I think it’s far more likely that we just aren’t producing films of this sort to a high enough calibre. The reason the Descent was the only British horror movie of note the other year was because all the other ones being made must have been stinkers.

I think maybe there is an argument that respectable film makers, i.e. those with any talent, basically don’t want to be associated with these sorts of movies, hence the only people who make them are the talentless hacks. Everyone reading this blog probably knows some guy who has a camcorder and is currently making another low budget horror feature film, but how many established and talented up and coming film makers want to work with these movies?

Even I am guilty of this. I have an idea for a really kick ass horror movie, but I feel like if that is the one and only spec script of mine that someone reads they will think I am a sleazy guy with no breadth or depth in what I can write.

Maybe that’s stupid? Maybe if I write a really kick ass horror script it wont matter if the person reading it is really grossed out by the death scene involving the hot poker, they will still be able to see that I have a future ahead of me, writing tender and moving works. Somehow I don’t see that being the case though.

So even I, the guy who is ranting about us needing to make B movies, would prefer that he is seen to write stuff other than B- movies. So just what chance does the British film industry ever have of getting over itself and making any money? Because that’s basically the problem. We need to get over our selves and get off our intellectual high horse and go make some kick ass sleazy movies.

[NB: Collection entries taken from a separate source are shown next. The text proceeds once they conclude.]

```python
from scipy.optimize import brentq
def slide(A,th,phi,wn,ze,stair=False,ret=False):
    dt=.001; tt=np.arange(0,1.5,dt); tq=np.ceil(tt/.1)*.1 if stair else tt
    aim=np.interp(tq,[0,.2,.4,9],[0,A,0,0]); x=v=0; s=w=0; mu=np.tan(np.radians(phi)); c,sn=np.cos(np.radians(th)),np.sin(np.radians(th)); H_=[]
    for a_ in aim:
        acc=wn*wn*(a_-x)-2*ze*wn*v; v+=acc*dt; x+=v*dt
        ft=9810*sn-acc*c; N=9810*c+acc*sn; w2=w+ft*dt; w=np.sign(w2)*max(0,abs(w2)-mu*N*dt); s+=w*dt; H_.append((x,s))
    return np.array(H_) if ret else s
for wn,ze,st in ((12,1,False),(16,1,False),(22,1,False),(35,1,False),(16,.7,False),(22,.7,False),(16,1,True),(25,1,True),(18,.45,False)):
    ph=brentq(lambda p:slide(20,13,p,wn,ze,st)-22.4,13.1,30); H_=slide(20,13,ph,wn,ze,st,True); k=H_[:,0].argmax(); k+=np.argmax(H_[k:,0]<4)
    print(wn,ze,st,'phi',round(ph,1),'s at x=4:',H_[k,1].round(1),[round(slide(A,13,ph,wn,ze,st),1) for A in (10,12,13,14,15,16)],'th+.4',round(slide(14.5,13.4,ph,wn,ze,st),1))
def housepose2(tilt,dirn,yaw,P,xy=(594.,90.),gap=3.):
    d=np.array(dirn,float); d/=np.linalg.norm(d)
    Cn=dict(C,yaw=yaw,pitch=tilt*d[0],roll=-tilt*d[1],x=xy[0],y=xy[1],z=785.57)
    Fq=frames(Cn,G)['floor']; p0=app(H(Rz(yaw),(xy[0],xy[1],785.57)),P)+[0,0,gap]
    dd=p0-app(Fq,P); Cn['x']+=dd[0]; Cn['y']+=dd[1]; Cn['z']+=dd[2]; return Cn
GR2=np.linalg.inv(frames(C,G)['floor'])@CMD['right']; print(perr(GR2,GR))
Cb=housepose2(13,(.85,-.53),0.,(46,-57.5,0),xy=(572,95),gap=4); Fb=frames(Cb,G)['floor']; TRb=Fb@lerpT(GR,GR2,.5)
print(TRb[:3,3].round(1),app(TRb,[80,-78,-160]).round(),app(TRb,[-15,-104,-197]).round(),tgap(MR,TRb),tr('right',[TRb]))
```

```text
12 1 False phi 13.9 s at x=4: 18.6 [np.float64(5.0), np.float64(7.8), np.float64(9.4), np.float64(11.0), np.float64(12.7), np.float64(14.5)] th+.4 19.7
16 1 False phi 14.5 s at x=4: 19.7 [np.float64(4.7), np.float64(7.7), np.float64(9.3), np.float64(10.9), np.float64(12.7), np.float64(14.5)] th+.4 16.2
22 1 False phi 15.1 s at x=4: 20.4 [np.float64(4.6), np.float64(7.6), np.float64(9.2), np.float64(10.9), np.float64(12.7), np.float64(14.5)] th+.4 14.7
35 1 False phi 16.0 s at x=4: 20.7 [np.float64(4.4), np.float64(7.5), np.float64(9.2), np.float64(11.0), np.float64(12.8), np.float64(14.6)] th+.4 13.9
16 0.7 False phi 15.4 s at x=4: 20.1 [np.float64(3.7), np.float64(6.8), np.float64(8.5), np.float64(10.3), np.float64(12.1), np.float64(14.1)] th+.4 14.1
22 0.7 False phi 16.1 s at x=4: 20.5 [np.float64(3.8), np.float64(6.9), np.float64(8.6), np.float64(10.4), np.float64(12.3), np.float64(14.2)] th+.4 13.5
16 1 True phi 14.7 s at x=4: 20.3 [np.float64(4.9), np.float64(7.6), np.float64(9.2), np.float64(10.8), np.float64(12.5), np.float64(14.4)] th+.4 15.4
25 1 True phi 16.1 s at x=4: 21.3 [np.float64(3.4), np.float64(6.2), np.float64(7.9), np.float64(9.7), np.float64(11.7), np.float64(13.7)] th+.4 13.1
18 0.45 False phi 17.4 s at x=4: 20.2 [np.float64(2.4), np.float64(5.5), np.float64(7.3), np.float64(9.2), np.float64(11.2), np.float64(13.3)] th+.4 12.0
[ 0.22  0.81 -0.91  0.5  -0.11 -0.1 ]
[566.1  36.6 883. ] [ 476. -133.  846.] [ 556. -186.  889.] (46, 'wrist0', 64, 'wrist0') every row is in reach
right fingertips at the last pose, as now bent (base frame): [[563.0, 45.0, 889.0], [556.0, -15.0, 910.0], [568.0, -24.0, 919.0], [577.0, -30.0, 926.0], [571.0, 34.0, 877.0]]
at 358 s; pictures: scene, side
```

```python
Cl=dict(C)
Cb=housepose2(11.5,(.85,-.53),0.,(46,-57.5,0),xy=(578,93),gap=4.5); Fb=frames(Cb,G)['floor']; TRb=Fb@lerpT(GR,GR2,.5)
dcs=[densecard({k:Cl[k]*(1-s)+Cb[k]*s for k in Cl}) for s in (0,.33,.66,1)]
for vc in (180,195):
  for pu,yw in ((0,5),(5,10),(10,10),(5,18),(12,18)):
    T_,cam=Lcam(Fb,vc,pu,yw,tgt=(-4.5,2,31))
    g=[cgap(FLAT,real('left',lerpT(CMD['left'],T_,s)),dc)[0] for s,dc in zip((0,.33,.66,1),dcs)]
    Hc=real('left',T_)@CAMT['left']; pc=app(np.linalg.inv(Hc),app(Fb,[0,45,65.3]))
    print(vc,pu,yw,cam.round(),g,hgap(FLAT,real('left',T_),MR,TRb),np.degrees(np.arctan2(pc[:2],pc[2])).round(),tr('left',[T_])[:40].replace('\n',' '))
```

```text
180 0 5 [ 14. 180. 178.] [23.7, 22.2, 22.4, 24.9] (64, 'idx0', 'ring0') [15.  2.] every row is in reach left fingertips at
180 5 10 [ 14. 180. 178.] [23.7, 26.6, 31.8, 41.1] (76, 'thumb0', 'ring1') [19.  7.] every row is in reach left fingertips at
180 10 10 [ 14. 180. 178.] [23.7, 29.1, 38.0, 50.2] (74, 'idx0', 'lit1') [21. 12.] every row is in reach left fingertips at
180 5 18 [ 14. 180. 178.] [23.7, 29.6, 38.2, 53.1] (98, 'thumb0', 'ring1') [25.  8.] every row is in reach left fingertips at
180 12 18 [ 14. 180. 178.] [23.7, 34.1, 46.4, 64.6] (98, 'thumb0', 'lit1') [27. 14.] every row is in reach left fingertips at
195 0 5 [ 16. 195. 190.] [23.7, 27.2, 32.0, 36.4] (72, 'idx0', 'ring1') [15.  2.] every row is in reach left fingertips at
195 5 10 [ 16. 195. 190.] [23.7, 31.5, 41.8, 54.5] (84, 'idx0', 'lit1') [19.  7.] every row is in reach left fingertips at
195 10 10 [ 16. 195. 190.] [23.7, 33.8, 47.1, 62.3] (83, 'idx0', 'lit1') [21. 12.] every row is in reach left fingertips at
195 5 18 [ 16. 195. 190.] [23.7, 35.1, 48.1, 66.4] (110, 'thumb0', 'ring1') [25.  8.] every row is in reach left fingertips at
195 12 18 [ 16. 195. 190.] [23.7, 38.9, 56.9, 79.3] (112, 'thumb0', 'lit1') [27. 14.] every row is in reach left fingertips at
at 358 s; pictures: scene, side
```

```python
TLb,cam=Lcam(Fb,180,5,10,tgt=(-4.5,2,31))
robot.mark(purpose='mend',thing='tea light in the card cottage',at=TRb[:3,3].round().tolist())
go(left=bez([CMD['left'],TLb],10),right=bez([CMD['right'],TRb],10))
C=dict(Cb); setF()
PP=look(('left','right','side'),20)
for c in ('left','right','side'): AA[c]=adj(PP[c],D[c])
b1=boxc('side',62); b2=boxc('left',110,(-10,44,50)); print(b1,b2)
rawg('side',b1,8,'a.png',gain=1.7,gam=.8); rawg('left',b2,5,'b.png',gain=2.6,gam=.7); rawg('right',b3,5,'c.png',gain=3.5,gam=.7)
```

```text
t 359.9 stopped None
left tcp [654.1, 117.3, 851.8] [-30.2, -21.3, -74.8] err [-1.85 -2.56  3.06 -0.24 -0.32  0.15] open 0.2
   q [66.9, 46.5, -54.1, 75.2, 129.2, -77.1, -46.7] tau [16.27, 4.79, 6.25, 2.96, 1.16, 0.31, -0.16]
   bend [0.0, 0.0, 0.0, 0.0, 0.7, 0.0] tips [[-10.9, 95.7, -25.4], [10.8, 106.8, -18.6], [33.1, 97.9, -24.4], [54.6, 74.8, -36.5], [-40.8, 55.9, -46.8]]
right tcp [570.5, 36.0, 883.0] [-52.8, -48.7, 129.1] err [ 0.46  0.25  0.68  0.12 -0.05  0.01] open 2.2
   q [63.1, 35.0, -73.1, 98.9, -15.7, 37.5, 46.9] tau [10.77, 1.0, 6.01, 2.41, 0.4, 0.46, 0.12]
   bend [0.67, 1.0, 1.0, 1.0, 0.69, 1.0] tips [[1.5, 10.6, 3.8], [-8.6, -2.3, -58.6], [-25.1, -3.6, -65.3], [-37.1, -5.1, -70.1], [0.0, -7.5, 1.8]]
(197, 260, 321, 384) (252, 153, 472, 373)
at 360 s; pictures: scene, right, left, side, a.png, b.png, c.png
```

We need to ignore our heritage of Shakespeare and other illustrious artists and we need to realise that getting down and dirty and making rank and file movies that appeal to teenagers who never read movies reviews IS the way forward, and that there is nothing shallow, or inartistic about doing that.

Alien is one of the greatest movies ever made, and it is no different from Saw. It is just a horror movie aimed at scaring movie goers shitless and creeping them out long enough that they tell their mates about it…. This is why I reaspect Neil Marshall and Keith Bell so much. They want to make the next Alien. And like I say… we should be aiming to make the greatest B-movies we possibly can.